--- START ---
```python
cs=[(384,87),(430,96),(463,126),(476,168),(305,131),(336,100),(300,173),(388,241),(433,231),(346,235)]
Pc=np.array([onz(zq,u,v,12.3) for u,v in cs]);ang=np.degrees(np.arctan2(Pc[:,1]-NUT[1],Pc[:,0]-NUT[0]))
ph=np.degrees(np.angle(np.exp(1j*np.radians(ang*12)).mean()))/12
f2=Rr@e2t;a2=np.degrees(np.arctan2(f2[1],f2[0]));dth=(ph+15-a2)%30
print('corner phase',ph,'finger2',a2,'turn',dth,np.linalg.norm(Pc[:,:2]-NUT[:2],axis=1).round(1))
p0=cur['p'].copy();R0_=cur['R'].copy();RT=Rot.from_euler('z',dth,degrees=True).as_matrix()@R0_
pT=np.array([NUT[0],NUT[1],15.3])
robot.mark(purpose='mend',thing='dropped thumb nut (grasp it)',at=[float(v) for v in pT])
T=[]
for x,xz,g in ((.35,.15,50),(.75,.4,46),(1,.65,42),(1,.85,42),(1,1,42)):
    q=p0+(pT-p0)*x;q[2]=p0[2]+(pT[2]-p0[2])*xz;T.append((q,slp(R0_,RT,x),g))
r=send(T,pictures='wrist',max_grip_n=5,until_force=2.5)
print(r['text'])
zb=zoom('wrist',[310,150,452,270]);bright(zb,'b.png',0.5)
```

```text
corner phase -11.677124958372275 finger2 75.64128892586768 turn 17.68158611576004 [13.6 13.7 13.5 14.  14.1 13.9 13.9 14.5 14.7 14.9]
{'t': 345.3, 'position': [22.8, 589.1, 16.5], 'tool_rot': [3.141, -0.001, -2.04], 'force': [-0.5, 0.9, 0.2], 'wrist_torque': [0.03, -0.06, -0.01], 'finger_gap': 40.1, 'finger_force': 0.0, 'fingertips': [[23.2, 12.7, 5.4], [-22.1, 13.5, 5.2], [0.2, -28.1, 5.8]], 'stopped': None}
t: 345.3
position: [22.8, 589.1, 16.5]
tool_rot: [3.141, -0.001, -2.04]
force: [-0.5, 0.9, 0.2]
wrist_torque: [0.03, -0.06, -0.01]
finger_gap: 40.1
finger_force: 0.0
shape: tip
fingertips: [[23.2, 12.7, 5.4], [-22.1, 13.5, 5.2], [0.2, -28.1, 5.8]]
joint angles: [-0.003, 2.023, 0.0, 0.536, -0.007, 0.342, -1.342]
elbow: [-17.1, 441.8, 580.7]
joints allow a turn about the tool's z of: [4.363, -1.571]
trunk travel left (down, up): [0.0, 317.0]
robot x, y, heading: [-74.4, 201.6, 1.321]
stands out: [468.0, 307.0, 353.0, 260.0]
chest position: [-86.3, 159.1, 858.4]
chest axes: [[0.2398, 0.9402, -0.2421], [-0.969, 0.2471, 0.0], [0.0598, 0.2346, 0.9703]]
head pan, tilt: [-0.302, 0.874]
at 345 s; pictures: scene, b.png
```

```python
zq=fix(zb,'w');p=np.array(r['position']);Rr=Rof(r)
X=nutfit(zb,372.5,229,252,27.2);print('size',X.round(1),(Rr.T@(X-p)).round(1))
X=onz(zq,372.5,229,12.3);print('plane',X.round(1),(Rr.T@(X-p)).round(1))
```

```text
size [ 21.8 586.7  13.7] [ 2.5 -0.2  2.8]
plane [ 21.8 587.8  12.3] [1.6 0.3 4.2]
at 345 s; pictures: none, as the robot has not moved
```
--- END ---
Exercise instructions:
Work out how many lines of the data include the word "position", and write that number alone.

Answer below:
4